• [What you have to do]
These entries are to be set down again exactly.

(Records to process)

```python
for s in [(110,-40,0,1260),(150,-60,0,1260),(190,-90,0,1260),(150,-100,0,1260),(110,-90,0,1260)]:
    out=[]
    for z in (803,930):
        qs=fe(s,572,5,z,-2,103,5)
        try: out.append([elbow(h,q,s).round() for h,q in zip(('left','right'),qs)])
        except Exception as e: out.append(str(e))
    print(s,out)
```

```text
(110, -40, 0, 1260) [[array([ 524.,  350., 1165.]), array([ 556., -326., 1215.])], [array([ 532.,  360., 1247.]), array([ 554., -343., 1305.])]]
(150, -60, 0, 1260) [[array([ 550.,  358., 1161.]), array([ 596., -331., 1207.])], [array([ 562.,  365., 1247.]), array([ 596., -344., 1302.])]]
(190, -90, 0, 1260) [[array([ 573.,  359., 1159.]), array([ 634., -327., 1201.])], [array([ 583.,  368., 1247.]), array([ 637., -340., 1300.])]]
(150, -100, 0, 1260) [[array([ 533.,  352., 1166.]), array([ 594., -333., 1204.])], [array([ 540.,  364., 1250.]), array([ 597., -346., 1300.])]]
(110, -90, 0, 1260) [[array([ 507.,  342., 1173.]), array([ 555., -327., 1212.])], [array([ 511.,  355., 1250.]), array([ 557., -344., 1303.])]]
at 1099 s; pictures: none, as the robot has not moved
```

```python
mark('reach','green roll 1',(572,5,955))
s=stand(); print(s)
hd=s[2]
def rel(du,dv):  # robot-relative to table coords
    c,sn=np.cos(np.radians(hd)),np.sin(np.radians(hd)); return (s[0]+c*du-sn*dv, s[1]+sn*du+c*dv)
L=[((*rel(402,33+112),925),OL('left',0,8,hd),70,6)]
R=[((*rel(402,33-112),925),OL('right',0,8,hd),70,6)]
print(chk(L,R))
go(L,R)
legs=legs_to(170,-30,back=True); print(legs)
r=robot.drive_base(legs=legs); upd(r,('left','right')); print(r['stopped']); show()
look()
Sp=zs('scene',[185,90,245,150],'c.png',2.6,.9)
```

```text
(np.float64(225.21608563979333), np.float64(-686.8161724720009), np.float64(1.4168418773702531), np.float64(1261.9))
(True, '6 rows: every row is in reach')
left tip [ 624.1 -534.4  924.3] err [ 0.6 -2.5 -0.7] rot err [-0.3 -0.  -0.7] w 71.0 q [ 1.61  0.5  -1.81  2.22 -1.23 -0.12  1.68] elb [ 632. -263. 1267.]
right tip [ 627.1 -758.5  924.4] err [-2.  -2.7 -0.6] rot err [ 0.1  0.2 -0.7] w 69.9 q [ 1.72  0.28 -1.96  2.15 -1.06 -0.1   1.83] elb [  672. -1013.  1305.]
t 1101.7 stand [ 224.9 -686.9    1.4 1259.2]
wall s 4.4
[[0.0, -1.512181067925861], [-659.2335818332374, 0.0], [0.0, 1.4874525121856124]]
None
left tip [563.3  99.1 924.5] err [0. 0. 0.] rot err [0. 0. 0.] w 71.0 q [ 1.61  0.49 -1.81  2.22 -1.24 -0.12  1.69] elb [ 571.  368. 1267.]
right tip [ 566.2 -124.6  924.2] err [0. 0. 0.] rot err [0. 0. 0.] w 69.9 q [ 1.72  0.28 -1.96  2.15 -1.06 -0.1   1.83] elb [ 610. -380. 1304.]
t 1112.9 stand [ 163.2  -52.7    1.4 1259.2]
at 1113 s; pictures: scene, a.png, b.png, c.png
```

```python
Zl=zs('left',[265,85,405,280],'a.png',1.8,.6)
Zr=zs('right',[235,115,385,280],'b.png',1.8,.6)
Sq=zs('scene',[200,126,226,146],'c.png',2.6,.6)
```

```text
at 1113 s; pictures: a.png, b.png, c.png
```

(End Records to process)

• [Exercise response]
```python
for s in [(110,-40,0,1260),(150,-60,0,1260),(190,-90,0,1260),(150,-100,0,1260),(110,-90,0,1260)]:
    out=[]
    for z in (803,930):
        qs=fe(s,572,5,z,-2,103,5)
        try: out.append([elbow(h,q,s).round() for h,q in zip(('left','right'),qs)])
        except Exception as e: out.append(str(e))
    print(s,out)
```

```text
(110, -40, 0, 1260) [[array([ 524.,  350., 1165.]), array([ 556., -326., 1215.])], [array([ 532.,  360., 1247.]), array([ 554., -343., 1305.])]]
(150, -60, 0, 1260) [[array([ 550.,  358., 1161.]), array([ 596., -331., 1207.])], [array([ 562.,  365., 1247.]), array([ 596., -344., 1302.])]]
(190, -90, 0, 1260) [[array([ 573.,  359., 1159.]), array([ 634., -327., 1201.])], [array([ 583.,  368., 1247.]), array([ 637., -340., 1300.])]]
(150, -100, 0, 1260) [[array([ 533.,  352., 1166.]), array([ 594., -333., 1204.])], [array([ 540.,  364., 1250.]), array([ 597., -346., 1300.])]]
(110, -90, 0, 1260) [[array([ 507.,  342., 1173.]), array([ 555., -327., 1212.])], [array([ 511.,  355., 1250.]), array([ 557., -344., 1303.])]]
at 1099 s; pictures: none, as the robot has not moved
```

```python
mark('reach','green roll 1',(572,5,955))
s=stand(); print(s)
hd=s[2]
def rel(du,dv):  # robot-relative to table coords
    c,sn=np.cos(np.radians(hd)),np.sin(np.radians(hd)); return (s[0]+c*du-sn*dv, s[1]+sn*du+c*dv)
L=[((*rel(402,33+112),925),OL('left',0,8,hd),70,6)]
R=[((*rel(402,33-112),925),OL('right',0,8,hd),70,6)]
print(chk(L,R))
go(L,R)
legs=legs_to(170,-30,back=True); print(legs)
r=robot.drive_base(legs=legs); upd(r,('left','right')); print(r['stopped']); show()
look()
Sp=zs('scene',[185,90,245,150],'c.png',2.6,.9)
```

```text
(np.float64(225.21608563979333), np.float64(-686.8161724720009), np.float64(1.4168418773702531), np.float64(1261.9))
(True, '6 rows: every row is in reach')
left tip [ 624.1 -534.4  924.3] err [ 0.6 -2.5 -0.7] rot err [-0.3 -0.  -0.7] w 71.0 q [ 1.61  0.5  -1.81  2.22 -1.23 -0.12  1.68] elb [ 632. -263. 1267.]
right tip [ 627.1 -758.5  924.4] err [-2.  -2.7 -0.6] rot err [ 0.1  0.2 -0.7] w 69.9 q [ 1.72  0.28 -1.96  2.15 -1.06 -0.1   1.83] elb [  672. -1013.  1305.]
t 1101.7 stand [ 224.9 -686.9    1.4 1259.2]
wall s 4.4
[[0.0, -1.512181067925861], [-659.2335818332374, 0.0], [0.0, 1.4874525121856124]]
None
left tip [563.3  99.1 924.5] err [0. 0. 0.] rot err [0. 0. 0.] w 71.0 q [ 1.61  0.49 -1.81  2.22 -1.24 -0.12  1.69] elb [ 571.  368. 1267.]
right tip [ 566.2 -124.6  924.2] err [0. 0. 0.] rot err [0. 0. 0.] w 69.9 q [ 1.72  0.28 -1.96  2.15 -1.06 -0.1   1.83] elb [ 610. -380. 1304.]
t 1112.9 stand [ 163.2  -52.7    1.4 1259.2]
at 1113 s; pictures: scene, a.png, b.png, c.png
```

```python
Zl=zs('left',[265,85,405,280],'a.png',1.8,.6)
Zr=zs('right',[235,115,385,280],'b.png',1.8,.6)
Sq=zs('scene',[200,126,226,146],'c.png',2.6,.6)
```

```text
at 1113 s; pictures: a.png, b.png, c.png
```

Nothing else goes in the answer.